第1章 古代メソアメリカ文明(人類の米大陸入植~前2000頃)
第2章 古代都市の誕生―先古典期
先古典期前期(前2000頃~前1200/1000年)
先古典期中期(前1200/1000年~前400年)
先古典期後期(前400~後250年)
第3章 王たちの台頭―古典期(後250~950年)
第4章 つながる世界―後古典期
古典期終末期(後800~950年)
後古典期前期(後950~1250年)
後古典期後期(後1250~スペイン入植前)
以下、
第5章 マヤの戦争―計算された戦い
第6章 ピラミッドを掘る
と続きます。
古代メソアメリカ文明については、人類がアジアからベーリング海峡を渡って移動してくるところから説き起こしています(従来考えられていた、約1万3000年前に北米大陸の無氷回廊から徒歩で渡って来たという「陸路説」に加え、北海道から千歳列島、カムチャッカ半島、アリューシャン諸島経由で来たという「海路説」を挙げている)。
そのことはともかく、古代都市が誕生した先古典期から古典期を経て後古典期までを幅広く取り上げ、各期ごとに丁寧に解説しているのが本書の特徴であり、「古典期」に重点が置かれがちな従来の解説書に対するアンチテーゼとも言える構成になっています。また、その間に様々な国が乱立し、戦国時代のような政治・戦争・文化交流・貿易や貴族の台頭などの中で、国々が栄え、宗教や建築など様々な要素が各国に広まり相互的に文明が発展していったことが窺えます。
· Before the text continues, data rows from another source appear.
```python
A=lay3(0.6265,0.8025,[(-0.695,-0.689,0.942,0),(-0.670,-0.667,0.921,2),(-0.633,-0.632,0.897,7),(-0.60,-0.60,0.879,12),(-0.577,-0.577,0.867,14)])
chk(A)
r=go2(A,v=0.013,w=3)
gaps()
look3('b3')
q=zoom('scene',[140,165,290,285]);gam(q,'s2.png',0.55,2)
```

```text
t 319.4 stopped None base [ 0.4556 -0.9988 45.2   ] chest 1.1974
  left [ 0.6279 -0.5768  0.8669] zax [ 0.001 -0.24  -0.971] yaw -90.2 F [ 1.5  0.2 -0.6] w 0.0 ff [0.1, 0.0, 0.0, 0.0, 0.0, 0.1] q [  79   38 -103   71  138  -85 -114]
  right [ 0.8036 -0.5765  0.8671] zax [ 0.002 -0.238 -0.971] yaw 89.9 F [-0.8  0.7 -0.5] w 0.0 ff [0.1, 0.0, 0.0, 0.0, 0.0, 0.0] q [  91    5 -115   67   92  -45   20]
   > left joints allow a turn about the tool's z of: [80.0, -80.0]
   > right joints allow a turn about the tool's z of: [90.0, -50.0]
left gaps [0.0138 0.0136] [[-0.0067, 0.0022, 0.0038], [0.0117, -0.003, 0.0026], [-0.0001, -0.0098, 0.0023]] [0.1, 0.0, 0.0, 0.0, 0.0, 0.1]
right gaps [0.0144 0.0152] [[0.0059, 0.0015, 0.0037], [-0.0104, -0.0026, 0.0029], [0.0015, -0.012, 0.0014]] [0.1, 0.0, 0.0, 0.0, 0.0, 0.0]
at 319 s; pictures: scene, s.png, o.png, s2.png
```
もう一つは、章末でそれぞれに時代の遺跡(ピラミッド)を紹介していて(先古典期1、古典期4、後古典期6)、その説明がかなり詳しくなされているのが特徴です。今まで大体同じように見えていたピラミッドが、時代や場所によってかなりバラエティに富んでいることを知りました。
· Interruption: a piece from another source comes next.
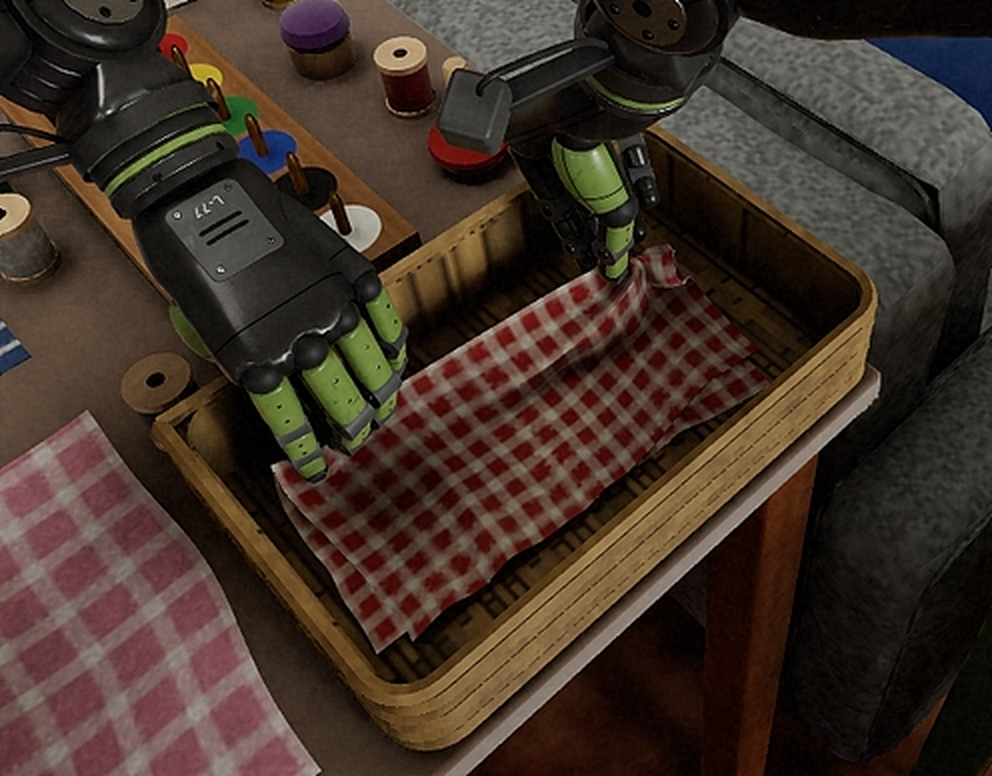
因みに、マヤ文明の滅亡の原因は諸説あってよく分かっていないというのを以前に何冊かの本で読みましたが、ここで言うと時期的には「古典期」マヤ文明の「崩壊」ということになります。ただし、一般的に言う「古典期マヤ文明の崩壊」とは、低地南部の衰退を指し、マヤ高地や低地北部は含まれないそうです(含まれるならば「後古典期マヤ文明」は存立しなくなる)。
そして、古典期におけるマヤ低地南部の衰退の原因は、人口増加による食生活の過密化や、頻繁な戦争による政治の不安定、土地が見放されたことによる荒廃、民衆が王を信頼しなくなったことなど、どれか1つの原因ではなく、これらが複合的な因子となったと考えるのが一般的であるとしています(個人的には、ずっと「謎」だと思っていたので、少しスッキリした)。
前述の通り、図版が豊富でカラー写真も多いので、それらを楽しみながら読める本でもありました。